但牧戈萬一敗了,蒲犁盡歸北燕,便是禍根深種。可這禍根對於陸暄而言或許並不重要,一個人最好的年紀都獻給了黃沙大漠,彼時她可能嫁人生子,在京城的溫柔風裡享盡富貴去了。
「中原有句話,叫功成不必在我。」陸暄緩緩道,「圖一時之快非君子所為,殿下願為故國忍辱負重,想必也能理解。」
牧戈略有擔憂:「我自是要替蒲犁謝過陸將軍。

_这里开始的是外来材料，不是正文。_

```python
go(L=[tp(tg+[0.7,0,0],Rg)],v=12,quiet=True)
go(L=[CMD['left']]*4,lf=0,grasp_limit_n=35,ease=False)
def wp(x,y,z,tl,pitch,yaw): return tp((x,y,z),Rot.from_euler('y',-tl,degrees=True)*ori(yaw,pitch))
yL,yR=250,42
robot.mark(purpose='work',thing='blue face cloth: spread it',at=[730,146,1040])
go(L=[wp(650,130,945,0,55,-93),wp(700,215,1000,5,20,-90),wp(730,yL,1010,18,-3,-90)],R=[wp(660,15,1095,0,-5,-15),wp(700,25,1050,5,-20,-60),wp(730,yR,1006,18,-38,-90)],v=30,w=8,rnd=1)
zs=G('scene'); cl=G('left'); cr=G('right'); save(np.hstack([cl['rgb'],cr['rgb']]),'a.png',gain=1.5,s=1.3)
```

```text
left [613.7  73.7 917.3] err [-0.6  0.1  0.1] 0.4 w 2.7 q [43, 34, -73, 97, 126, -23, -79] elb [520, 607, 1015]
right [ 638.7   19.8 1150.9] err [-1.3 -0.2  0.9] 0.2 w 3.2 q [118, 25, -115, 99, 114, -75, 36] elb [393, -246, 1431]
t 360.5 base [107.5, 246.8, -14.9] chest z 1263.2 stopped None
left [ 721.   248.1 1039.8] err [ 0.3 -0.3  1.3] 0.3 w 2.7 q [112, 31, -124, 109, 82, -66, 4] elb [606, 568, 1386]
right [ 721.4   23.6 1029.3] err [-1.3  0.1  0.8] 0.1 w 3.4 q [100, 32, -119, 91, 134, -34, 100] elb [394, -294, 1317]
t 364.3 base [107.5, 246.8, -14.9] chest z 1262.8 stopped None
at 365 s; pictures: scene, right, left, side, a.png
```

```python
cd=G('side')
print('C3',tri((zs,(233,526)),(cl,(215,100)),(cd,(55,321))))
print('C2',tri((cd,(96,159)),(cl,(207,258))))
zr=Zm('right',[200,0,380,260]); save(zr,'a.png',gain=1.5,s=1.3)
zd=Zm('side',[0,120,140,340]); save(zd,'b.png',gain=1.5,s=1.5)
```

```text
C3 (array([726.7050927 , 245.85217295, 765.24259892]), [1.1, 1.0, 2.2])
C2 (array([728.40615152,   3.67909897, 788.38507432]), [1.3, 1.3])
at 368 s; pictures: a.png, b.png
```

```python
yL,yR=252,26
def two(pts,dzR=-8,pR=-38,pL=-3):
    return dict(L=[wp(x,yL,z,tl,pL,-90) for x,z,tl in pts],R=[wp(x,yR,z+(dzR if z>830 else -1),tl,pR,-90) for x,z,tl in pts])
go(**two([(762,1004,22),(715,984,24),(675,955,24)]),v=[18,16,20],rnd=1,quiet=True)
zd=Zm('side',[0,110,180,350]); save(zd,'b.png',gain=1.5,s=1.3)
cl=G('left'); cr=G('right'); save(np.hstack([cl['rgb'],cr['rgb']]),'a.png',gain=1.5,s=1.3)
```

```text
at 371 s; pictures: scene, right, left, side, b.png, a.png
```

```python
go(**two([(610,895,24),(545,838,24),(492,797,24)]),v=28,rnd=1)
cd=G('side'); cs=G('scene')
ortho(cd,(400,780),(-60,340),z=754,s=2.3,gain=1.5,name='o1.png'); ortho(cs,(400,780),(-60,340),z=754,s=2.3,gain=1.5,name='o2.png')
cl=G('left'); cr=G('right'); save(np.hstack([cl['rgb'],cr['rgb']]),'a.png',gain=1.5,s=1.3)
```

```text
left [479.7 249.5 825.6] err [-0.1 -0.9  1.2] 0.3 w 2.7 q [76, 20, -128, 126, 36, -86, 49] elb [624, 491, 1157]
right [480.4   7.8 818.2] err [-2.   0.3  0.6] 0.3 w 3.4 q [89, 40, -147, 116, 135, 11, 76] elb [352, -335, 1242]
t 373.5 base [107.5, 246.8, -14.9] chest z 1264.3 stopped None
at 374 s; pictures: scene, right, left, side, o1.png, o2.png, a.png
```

但……我們關起門來說話,你這樣冒險,是相信大堯皇帝定會派援兵,又能及時趕到嗎?」
陸暄聞言一哂。
牧戈還以為他問了什麼不該問的,尷尬地笑了笑,卻聽陸暄語氣忽然變得溫柔起來。
「我信的不是大堯皇帝,」陸暄偏過頭,「我信的是另一個人。」
信他,因為在那遙遠而溫和的時光里,因著陸煬和謝文襄的教導,鍍上了同樣的底色。信他所言,「你放心去,剩下的都交給我」。
信他慢慢長大,慢慢地……成為她最喜歡的樣子。
「白副將會留下來,五萬人由他全權指揮,」陸暄起身,「我今日便回北月關,殿下有什麼事,與白遙相商便好。我也同他交代過,因地制宜,需聽從殿下的建議。」
牧戈心中五味雜陳,過了一會兒,沉沉地說了句「保重」。
陸暄前腳走進軍營,後腳便收到了探子來報。北燕王大怒,積怨化作一紙調令,大軍開拔不過是時間問題。
「拖,」陸暄敲了敲圖紙,「北月關不是葛爾那,城中糧草足,百姓多,拖到中原援軍過來,兩相對峙,北燕王若不想徹底撕破臉,拿出家底來打,都會撤軍。」